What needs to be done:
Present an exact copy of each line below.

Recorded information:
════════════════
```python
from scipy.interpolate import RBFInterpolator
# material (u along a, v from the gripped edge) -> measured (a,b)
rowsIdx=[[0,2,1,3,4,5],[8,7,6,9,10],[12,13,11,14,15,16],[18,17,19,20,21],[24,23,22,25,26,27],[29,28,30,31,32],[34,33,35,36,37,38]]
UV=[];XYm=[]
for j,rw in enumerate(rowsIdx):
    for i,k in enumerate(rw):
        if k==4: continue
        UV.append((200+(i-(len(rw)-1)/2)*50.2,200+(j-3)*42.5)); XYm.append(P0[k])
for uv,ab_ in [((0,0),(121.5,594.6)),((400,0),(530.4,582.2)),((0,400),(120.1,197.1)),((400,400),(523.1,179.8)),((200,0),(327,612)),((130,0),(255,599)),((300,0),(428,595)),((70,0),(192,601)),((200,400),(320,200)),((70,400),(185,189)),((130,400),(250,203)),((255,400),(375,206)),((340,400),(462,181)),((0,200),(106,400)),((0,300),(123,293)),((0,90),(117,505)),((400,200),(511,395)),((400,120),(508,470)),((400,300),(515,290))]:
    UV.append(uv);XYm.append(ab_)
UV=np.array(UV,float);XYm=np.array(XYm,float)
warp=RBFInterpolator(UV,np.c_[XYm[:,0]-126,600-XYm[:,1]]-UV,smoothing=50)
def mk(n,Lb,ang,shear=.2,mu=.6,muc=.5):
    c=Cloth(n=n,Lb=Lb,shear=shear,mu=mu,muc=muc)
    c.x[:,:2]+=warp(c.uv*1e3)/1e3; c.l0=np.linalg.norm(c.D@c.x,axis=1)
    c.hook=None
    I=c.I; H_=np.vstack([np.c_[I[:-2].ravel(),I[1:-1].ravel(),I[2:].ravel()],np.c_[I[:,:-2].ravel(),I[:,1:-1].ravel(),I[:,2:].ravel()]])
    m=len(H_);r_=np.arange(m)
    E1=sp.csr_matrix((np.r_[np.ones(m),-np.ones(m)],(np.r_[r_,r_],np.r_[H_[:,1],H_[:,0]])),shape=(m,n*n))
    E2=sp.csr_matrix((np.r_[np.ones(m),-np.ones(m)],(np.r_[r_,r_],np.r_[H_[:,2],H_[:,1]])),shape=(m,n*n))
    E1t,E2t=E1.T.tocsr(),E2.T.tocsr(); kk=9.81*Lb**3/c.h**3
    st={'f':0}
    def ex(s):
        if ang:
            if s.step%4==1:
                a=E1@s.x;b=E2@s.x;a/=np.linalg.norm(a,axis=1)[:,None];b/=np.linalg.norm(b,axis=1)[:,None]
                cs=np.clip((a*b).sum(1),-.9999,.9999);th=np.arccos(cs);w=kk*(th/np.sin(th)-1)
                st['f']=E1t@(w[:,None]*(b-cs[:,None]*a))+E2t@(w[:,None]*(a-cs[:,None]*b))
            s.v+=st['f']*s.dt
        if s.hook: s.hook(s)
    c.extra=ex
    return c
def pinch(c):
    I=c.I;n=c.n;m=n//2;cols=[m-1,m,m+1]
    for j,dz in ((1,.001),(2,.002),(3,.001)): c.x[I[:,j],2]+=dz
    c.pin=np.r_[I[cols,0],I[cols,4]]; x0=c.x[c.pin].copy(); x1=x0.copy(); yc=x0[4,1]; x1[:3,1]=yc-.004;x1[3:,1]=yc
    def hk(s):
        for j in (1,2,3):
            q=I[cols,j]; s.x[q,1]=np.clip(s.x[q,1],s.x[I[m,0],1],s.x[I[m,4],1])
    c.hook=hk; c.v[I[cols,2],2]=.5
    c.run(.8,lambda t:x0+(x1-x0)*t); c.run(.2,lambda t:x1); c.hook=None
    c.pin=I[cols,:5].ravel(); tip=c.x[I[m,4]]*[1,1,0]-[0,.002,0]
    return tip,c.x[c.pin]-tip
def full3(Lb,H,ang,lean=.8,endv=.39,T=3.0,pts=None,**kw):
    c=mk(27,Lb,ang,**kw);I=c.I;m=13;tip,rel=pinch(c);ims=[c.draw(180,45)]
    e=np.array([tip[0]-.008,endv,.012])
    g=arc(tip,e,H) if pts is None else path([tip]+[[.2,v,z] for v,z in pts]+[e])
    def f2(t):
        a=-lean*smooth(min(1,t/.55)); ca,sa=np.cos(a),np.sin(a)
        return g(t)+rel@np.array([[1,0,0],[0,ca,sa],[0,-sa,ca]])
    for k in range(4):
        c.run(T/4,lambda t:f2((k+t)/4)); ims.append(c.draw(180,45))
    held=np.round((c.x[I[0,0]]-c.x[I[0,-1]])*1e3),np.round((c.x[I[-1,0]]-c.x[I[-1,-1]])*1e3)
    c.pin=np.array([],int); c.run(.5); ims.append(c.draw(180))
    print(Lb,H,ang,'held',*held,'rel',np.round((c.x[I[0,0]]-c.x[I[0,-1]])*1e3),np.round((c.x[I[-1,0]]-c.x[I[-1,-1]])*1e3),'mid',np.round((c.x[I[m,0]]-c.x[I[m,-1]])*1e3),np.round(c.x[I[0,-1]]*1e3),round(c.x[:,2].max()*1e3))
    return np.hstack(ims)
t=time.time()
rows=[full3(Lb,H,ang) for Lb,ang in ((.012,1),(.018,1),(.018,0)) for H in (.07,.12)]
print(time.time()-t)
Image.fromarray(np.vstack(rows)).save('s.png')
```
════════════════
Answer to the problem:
```python
from scipy.interpolate import RBFInterpolator
# material (u along a, v from the gripped edge) -> measured (a,b)
rowsIdx=[[0,2,1,3,4,5],[8,7,6,9,10],[12,13,11,14,15,16],[18,17,19,20,21],[24,23,22,25,26,27],[29,28,30,31,32],[34,33,35,36,37,38]]
UV=[];XYm=[]
for j,rw in enumerate(rowsIdx):
    for i,k in enumerate(rw):
        if k==4: continue
        UV.append((200+(i-(len(rw)-1)/2)*50.2,200+(j-3)*42.5)); XYm.append(P0[k])
for uv,ab_ in [((0,0),(121.5,594.6)),((400,0),(530.4,582.2)),((0,400),(120.1,197.1)),((400,400),(523.1,179.8)),((200,0),(327,612)),((130,0),(255,599)),((300,0),(428,595)),((70,0),(192,601)),((200,400),(320,200)),((70,400),(185,189)),((130,400),(250,203)),((255,400),(375,206)),((340,400),(462,181)),((0,200),(106,400)),((0,300),(123,293)),((0,90),(117,505)),((400,200),(511,395)),((400,120),(508,470)),((400,300),(515,290))]:
    UV.append(uv);XYm.append(ab_)
UV=np.array(UV,float);XYm=np.array(XYm,float)
warp=RBFInterpolator(UV,np.c_[XYm[:,0]-126,600-XYm[:,1]]-UV,smoothing=50)
def mk(n,Lb,ang,shear=.2,mu=.6,muc=.5):
    c=Cloth(n=n,Lb=Lb,shear=shear,mu=mu,muc=muc)
    c.x[:,:2]+=warp(c.uv*1e3)/1e3; c.l0=np.linalg.norm(c.D@c.x,axis=1)
    c.hook=None
    I=c.I; H_=np.vstack([np.c_[I[:-2].ravel(),I[1:-1].ravel(),I[2:].ravel()],np.c_[I[:,:-2].ravel(),I[:,1:-1].ravel(),I[:,2:].ravel()]])
    m=len(H_);r_=np.arange(m)
    E1=sp.csr_matrix((np.r_[np.ones(m),-np.ones(m)],(np.r_[r_,r_],np.r_[H_[:,1],H_[:,0]])),shape=(m,n*n))
    E2=sp.csr_matrix((np.r_[np.ones(m),-np.ones(m)],(np.r_[r_,r_],np.r_[H_[:,2],H_[:,1]])),shape=(m,n*n))
    E1t,E2t=E1.T.tocsr(),E2.T.tocsr(); kk=9.81*Lb**3/c.h**3
    st={'f':0}
    def ex(s):
        if ang:
            if s.step%4==1:
                a=E1@s.x;b=E2@s.x;a/=np.linalg.norm(a,axis=1)[:,None];b/=np.linalg.norm(b,axis=1)[:,None]
                cs=np.clip((a*b).sum(1),-.9999,.9999);th=np.arccos(cs);w=kk*(th/np.sin(th)-1)
                st['f']=E1t@(w[:,None]*(b-cs[:,None]*a))+E2t@(w[:,None]*(a-cs[:,None]*b))
            s.v+=st['f']*s.dt
        if s.hook: s.hook(s)
    c.extra=ex
    return c
def pinch(c):
    I=c.I;n=c.n;m=n//2;cols=[m-1,m,m+1]
    for j,dz in ((1,.001),(2,.002),(3,.001)): c.x[I[:,j],2]+=dz
    c.pin=np.r_[I[cols,0],I[cols,4]]; x0=c.x[c.pin].copy(); x1=x0.copy(); yc=x0[4,1]; x1[:3,1]=yc-.004;x1[3:,1]=yc
    def hk(s):
        for j in (1,2,3):
            q=I[cols,j]; s.x[q,1]=np.clip(s.x[q,1],s.x[I[m,0],1],s.x[I[m,4],1])
    c.hook=hk; c.v[I[cols,2],2]=.5
    c.run(.8,lambda t:x0+(x1-x0)*t); c.run(.2,lambda t:x1); c.hook=None
    c.pin=I[cols,:5].ravel(); tip=c.x[I[m,4]]*[1,1,0]-[0,.002,0]
    return tip,c.x[c.pin]-tip
def full3(Lb,H,ang,lean=.8,endv=.39,T=3.0,pts=None,**kw):
    c=mk(27,Lb,ang,**kw);I=c.I;m=13;tip,rel=pinch(c);ims=[c.draw(180,45)]
    e=np.array([tip[0]-.008,endv,.012])
    g=arc(tip,e,H) if pts is None else path([tip]+[[.2,v,z] for v,z in pts]+[e])
    def f2(t):
        a=-lean*smooth(min(1,t/.55)); ca,sa=np.cos(a),np.sin(a)
        return g(t)+rel@np.array([[1,0,0],[0,ca,sa],[0,-sa,ca]])
    for k in range(4):
        c.run(T/4,lambda t:f2((k+t)/4)); ims.append(c.draw(180,45))
    held=np.round((c.x[I[0,0]]-c.x[I[0,-1]])*1e3),np.round((c.x[I[-1,0]]-c.x[I[-1,-1]])*1e3)
    c.pin=np.array([],int); c.run(.5); ims.append(c.draw(180))
    print(Lb,H,ang,'held',*held,'rel',np.round((c.x[I[0,0]]-c.x[I[0,-1]])*1e3),np.round((c.x[I[-1,0]]-c.x[I[-1,-1]])*1e3),'mid',np.round((c.x[I[m,0]]-c.x[I[m,-1]])*1e3),np.round(c.x[I[0,-1]]*1e3),round(c.x[:,2].max()*1e3))
    return np.hstack(ims)
t=time.time()
rows=[full3(Lb,H,ang) for Lb,ang in ((.012,1),(.018,1),(.018,0)) for H in (.07,.12)]
print(time.time()-t)
Image.fromarray(np.vstack(rows)).save('s.png')
```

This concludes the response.